COMMONWEALTH OF MASSACHUSETTS APPEALS COURT
Dec 21, 2011
10-P-2019 (Mass. Dec. 21, 2011)

Opinion

10-P-2019

12-21-2011

L. KNIFE & SON, INC., & another v. ALCOHOLIC BEVERAGES CONTROL COMMISSION & another.


NOTICE: Decisions issued by the Appeals Court pursuant to its rule 1:28 are primarily addressed to the parties and, therefore, may not fully address the facts of the case or the panel's decisional rationale. Moreover, rule 1:28 decisions are not circulated to the entire court and, therefore, represent only the views of the panel that decided the case. A summary decision pursuant to rule 1:28, issued after February 25, 2008, may be cited for its persuasive value but, because of the limitations noted above, not as binding precedent.

MEMORANDUM AND ORDER PURSUANT TO RULE 1:28

In this administrative action brought before the Alcoholic Beverages Control Commission (commission), L. Knife & Son, Inc. (Knife), and its affiliate, Seaboard Products Company (Seaboard), (collectively wholesalers), sought an order compelling importer-supplier, Heineken USA, Inc. (Heineken), to sell five Mexican beers (brands) to them. After the commission dismissed their applications for relief, a judge of the Superior Court affirmed the agency decision. Having reviewed the voluminous record and the submissions within the parameters of G. L. c. 30A, § 14(7), we see no justification for disturbing that judgment. Therefore, we affirm.

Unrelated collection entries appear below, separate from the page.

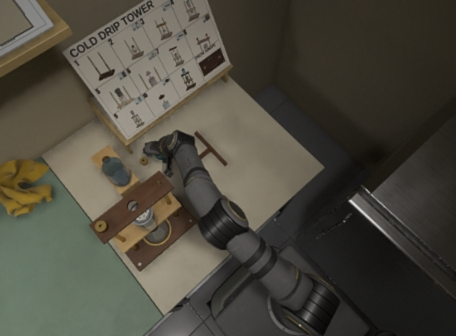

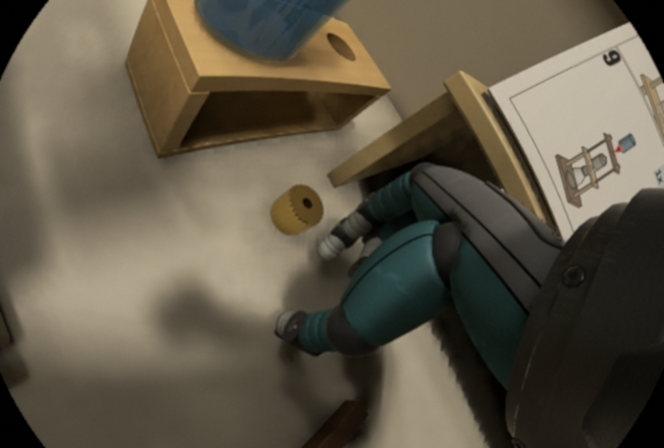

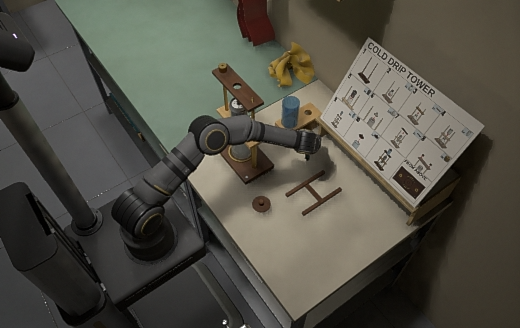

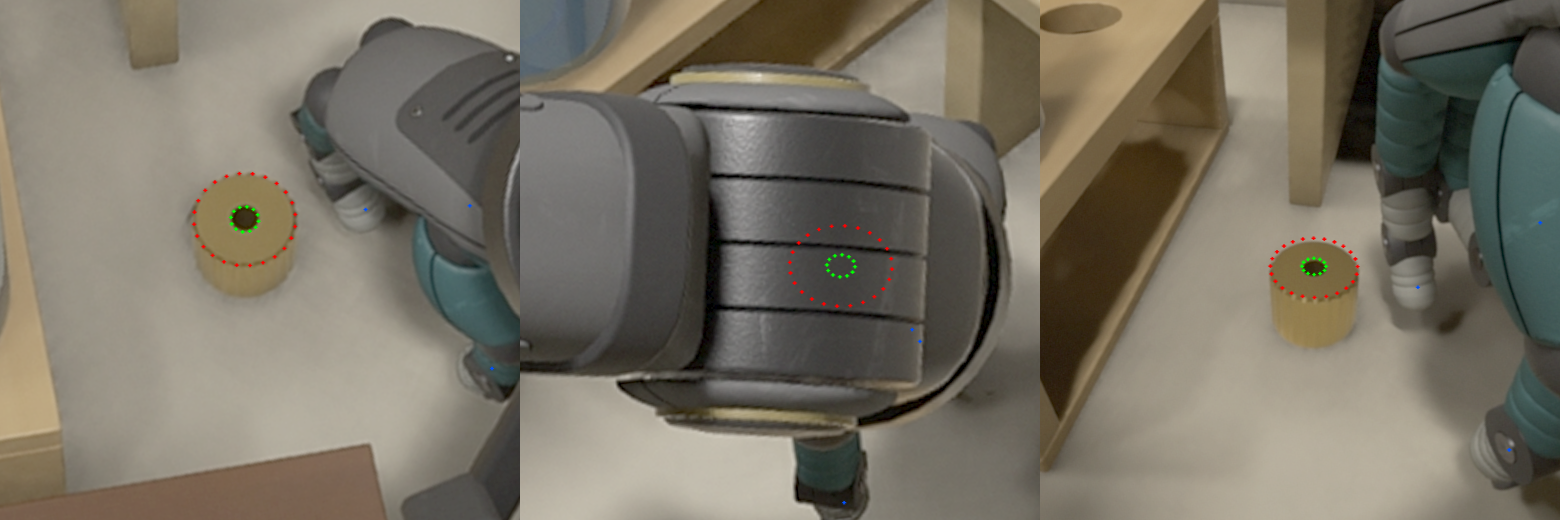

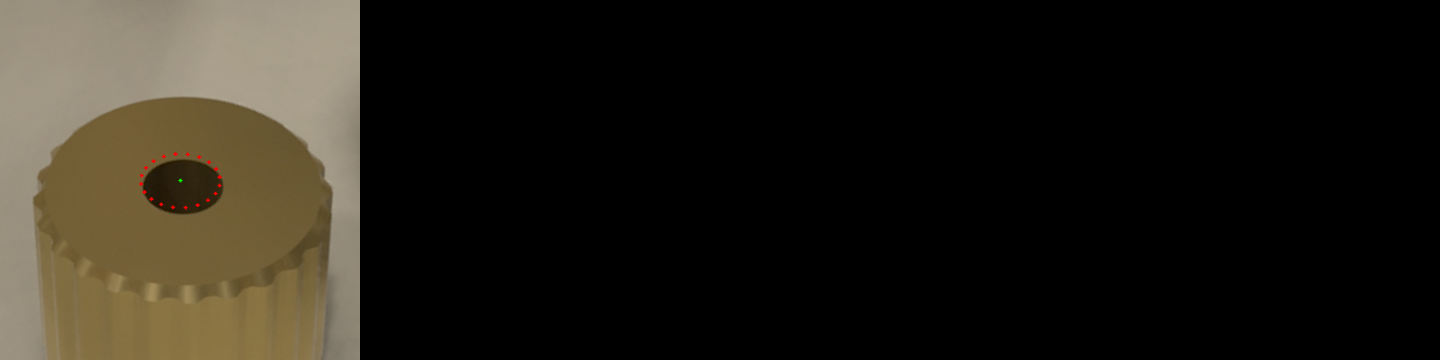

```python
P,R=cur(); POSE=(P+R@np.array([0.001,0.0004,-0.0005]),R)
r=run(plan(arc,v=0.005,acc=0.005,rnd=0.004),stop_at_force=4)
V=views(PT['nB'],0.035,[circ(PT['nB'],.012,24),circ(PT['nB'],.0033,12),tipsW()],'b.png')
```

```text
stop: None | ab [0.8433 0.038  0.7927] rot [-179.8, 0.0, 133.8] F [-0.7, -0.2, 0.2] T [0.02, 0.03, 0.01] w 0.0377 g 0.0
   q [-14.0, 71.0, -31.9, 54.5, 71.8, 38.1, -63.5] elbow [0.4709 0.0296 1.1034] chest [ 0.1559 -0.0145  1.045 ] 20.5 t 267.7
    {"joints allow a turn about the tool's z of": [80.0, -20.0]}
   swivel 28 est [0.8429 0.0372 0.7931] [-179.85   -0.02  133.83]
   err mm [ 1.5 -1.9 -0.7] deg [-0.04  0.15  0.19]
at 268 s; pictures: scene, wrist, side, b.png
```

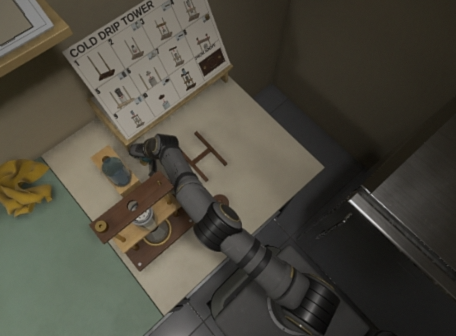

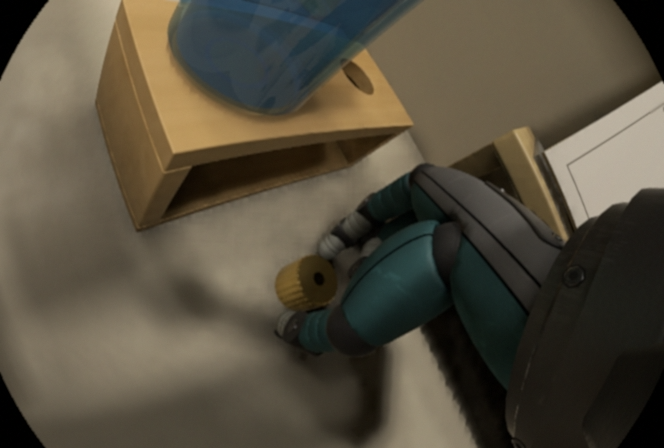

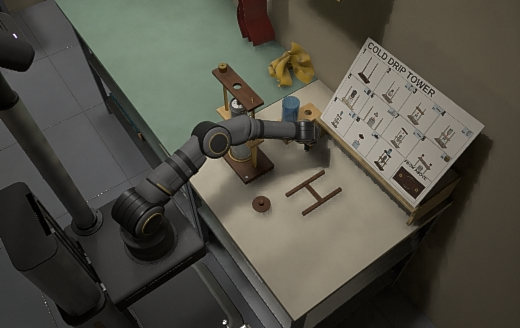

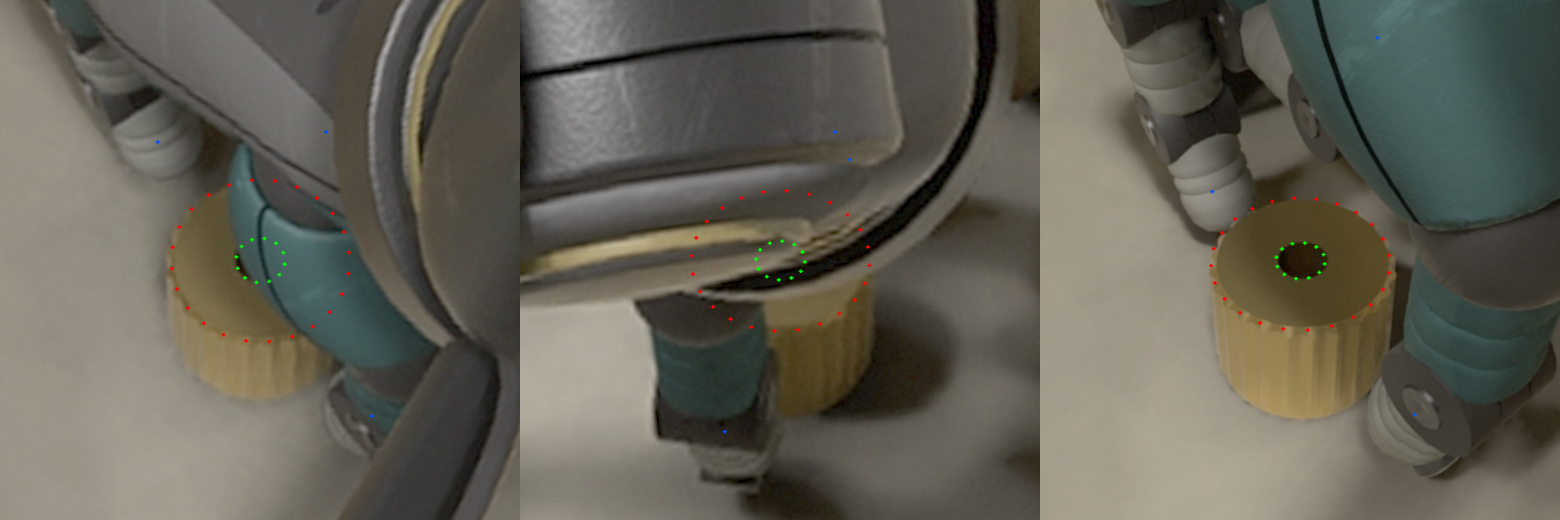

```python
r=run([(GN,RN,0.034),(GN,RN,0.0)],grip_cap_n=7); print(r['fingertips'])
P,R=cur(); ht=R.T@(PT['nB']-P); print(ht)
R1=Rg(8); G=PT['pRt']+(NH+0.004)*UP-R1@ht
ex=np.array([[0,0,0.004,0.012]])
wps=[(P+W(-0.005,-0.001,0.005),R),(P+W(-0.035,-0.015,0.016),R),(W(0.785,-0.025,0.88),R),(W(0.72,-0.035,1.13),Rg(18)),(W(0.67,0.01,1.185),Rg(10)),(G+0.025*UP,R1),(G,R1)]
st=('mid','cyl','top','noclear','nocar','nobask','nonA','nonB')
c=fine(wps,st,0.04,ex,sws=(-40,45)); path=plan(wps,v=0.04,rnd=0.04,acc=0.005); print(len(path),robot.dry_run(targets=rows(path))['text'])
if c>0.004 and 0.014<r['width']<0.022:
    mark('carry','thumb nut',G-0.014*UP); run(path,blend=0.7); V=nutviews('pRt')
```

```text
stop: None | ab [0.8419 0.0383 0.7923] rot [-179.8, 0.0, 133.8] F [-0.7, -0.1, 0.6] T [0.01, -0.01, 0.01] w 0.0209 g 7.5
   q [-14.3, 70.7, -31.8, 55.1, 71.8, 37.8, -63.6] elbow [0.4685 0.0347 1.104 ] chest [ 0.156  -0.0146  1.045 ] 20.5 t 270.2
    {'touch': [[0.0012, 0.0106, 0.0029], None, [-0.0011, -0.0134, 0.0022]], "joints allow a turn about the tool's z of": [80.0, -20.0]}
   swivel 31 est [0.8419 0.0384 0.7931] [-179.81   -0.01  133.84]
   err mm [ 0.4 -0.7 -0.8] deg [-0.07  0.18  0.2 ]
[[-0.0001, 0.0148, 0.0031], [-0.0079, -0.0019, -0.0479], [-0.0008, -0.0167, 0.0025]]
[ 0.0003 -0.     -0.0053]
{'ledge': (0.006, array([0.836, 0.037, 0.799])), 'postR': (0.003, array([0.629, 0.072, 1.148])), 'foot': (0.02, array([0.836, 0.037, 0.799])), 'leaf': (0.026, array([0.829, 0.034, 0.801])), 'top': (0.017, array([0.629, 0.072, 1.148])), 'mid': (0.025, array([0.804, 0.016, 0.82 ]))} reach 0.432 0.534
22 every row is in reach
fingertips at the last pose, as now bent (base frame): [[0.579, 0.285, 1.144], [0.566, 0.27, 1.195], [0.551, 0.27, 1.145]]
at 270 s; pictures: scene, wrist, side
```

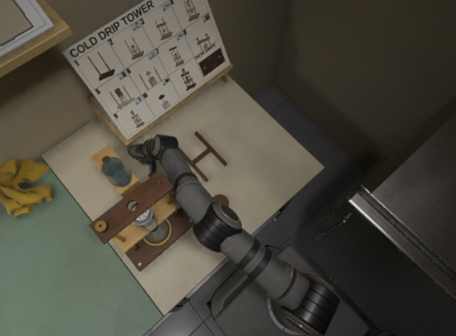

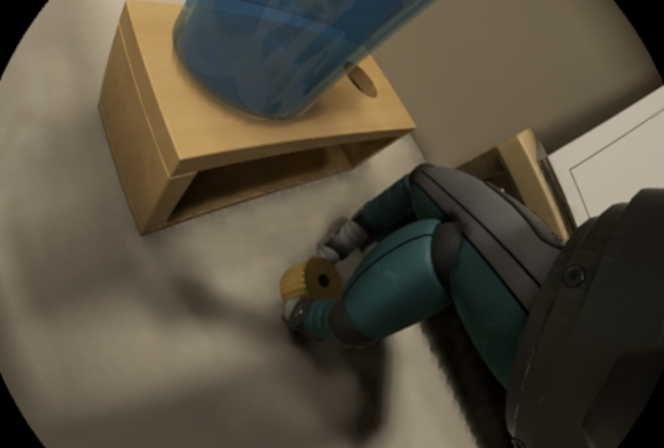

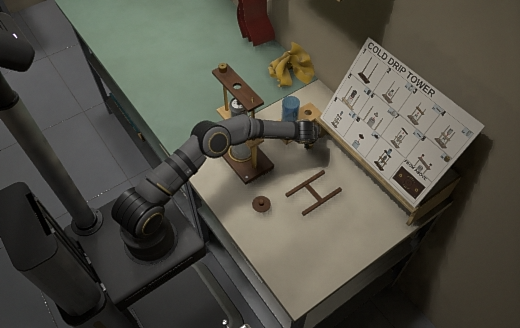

The five brands at issue in this litigation (Dos Equis, Carta Blance, Tecate, Sol, and Bohemia) are manufactured by Cerveceria Cuahtemoc Moctezma, S.A. de C.V. (CCM), a wholly-owned subsidiary of FEMSA Cerveza, S.A. de C.V. (FEMSA). Pursuant to a June 18, 2004 sublicense agreement with CCM and FEMSA (Mexican manufacturers), and Wisdom Import Sales Company, L.L.C. (Wisdom), another FEMSA subsidiary, Heineken currently holds the rights to act as the exclusive importer-distributor of the brands in the United States.

Although the parties initially argued the case on the procedural posture of cross motions for summary decision, with the agreement of the parties, the commission rendered a decision on the merits, issuing findings and rulings. No claim of procedural error was raised by the wholesalers.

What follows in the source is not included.